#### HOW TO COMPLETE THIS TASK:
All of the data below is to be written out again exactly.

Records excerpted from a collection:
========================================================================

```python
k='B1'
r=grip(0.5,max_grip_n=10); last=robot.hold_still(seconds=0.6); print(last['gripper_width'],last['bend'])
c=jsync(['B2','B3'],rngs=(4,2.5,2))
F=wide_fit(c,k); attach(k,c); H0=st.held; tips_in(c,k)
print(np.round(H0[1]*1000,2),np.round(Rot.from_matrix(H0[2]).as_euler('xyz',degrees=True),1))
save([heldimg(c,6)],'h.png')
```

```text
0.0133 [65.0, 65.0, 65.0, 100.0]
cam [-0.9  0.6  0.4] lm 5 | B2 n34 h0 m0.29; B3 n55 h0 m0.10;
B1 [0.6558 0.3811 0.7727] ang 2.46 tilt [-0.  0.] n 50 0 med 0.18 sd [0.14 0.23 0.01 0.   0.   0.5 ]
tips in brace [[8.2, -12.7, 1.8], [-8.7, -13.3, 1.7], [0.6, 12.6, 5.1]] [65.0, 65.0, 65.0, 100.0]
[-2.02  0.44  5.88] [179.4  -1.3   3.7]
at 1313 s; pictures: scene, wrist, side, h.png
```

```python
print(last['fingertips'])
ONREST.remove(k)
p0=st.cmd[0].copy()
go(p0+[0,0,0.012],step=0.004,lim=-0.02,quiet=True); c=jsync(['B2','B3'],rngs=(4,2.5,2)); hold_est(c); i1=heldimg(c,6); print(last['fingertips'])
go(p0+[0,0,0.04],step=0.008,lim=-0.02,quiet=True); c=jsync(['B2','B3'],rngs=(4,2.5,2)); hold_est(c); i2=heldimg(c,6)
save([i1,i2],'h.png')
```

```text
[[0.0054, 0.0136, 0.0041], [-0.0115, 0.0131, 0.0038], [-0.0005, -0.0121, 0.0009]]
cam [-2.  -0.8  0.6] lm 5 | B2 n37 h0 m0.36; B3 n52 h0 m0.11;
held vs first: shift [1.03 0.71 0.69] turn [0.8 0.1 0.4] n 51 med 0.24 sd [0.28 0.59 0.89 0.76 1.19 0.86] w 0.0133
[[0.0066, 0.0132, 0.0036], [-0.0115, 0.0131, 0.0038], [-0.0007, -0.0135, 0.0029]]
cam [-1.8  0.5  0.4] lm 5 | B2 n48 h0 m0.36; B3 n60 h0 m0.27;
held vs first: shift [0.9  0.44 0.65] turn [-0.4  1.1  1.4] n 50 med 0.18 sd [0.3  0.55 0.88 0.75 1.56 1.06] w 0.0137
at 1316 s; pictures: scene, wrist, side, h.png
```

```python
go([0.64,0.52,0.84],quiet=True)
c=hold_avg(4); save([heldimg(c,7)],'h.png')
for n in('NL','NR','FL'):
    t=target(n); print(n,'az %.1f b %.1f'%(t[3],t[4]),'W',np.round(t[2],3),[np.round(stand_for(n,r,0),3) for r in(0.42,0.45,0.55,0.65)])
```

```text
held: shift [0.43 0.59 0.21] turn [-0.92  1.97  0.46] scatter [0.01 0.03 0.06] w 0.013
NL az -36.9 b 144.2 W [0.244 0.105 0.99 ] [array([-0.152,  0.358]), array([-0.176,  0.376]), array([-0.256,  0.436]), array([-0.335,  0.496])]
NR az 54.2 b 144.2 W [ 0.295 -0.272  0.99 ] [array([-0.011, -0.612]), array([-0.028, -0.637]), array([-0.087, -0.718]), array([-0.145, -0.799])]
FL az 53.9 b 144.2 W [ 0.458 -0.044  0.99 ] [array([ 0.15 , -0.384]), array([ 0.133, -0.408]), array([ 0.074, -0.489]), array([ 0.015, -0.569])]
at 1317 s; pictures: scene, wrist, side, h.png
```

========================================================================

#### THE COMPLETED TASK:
```python
k='B1'
r=grip(0.5,max_grip_n=10); last=robot.hold_still(seconds=0.6); print(last['gripper_width'],last['bend'])
c=jsync(['B2','B3'],rngs=(4,2.5,2))
F=wide_fit(c,k); attach(k,c); H0=st.held; tips_in(c,k)
print(np.round(H0[1]*1000,2),np.round(Rot.from_matrix(H0[2]).as_euler('xyz',degrees=True),1))
save([heldimg(c,6)],'h.png')
```

```text
0.0133 [65.0, 65.0, 65.0, 100.0]
cam [-0.9  0.6  0.4] lm 5 | B2 n34 h0 m0.29; B3 n55 h0 m0.10;
B1 [0.6558 0.3811 0.7727] ang 2.46 tilt [-0.  0.] n 50 0 med 0.18 sd [0.14 0.23 0.01 0.   0.   0.5 ]
tips in brace [[8.2, -12.7, 1.8], [-8.7, -13.3, 1.7], [0.6, 12.6, 5.1]] [65.0, 65.0, 65.0, 100.0]
[-2.02  0.44  5.88] [179.4  -1.3   3.7]
at 1313 s; pictures: scene, wrist, side, h.png
```

```python
print(last['fingertips'])
ONREST.remove(k)
p0=st.cmd[0].copy()
go(p0+[0,0,0.012],step=0.004,lim=-0.02,quiet=True); c=jsync(['B2','B3'],rngs=(4,2.5,2)); hold_est(c); i1=heldimg(c,6); print(last['fingertips'])
go(p0+[0,0,0.04],step=0.008,lim=-0.02,quiet=True); c=jsync(['B2','B3'],rngs=(4,2.5,2)); hold_est(c); i2=heldimg(c,6)
save([i1,i2],'h.png')
```

```text
[[0.0054, 0.0136, 0.0041], [-0.0115, 0.0131, 0.0038], [-0.0005, -0.0121, 0.0009]]
cam [-2.  -0.8  0.6] lm 5 | B2 n37 h0 m0.36; B3 n52 h0 m0.11;
held vs first: shift [1.03 0.71 0.69] turn [0.8 0.1 0.4] n 51 med 0.24 sd [0.28 0.59 0.89 0.76 1.19 0.86] w 0.0133
[[0.0066, 0.0132, 0.0036], [-0.0115, 0.0131, 0.0038], [-0.0007, -0.0135, 0.0029]]
cam [-1.8  0.5  0.4] lm 5 | B2 n48 h0 m0.36; B3 n60 h0 m0.27;
held vs first: shift [0.9  0.44 0.65] turn [-0.4  1.1  1.4] n 50 med 0.18 sd [0.3  0.55 0.88 0.75 1.56 1.06] w 0.0137
at 1316 s; pictures: scene, wrist, side, h.png
```

```python
go([0.64,0.52,0.84],quiet=True)
c=hold_avg(4); save([heldimg(c,7)],'h.png')
for n in('NL','NR','FL'):
    t=target(n); print(n,'az %.1f b %.1f'%(t[3],t[4]),'W',np.round(t[2],3),[np.round(stand_for(n,r,0),3) for r in(0.42,0.45,0.55,0.65)])
```

```text
held: shift [0.43 0.59 0.21] turn [-0.92  1.97  0.46] scatter [0.01 0.03 0.06] w 0.013
NL az -36.9 b 144.2 W [0.244 0.105 0.99 ] [array([-0.152,  0.358]), array([-0.176,  0.376]), array([-0.256,  0.436]), array([-0.335,  0.496])]
NR az 54.2 b 144.2 W [ 0.295 -0.272  0.99 ] [array([-0.011, -0.612]), array([-0.028, -0.637]), array([-0.087, -0.718]), array([-0.145, -0.799])]
FL az 53.9 b 144.2 W [ 0.458 -0.044  0.99 ] [array([ 0.15 , -0.384]), array([ 0.133, -0.408]), array([ 0.074, -0.489]), array([ 0.015, -0.569])]
at 1317 s; pictures: scene, wrist, side, h.png
```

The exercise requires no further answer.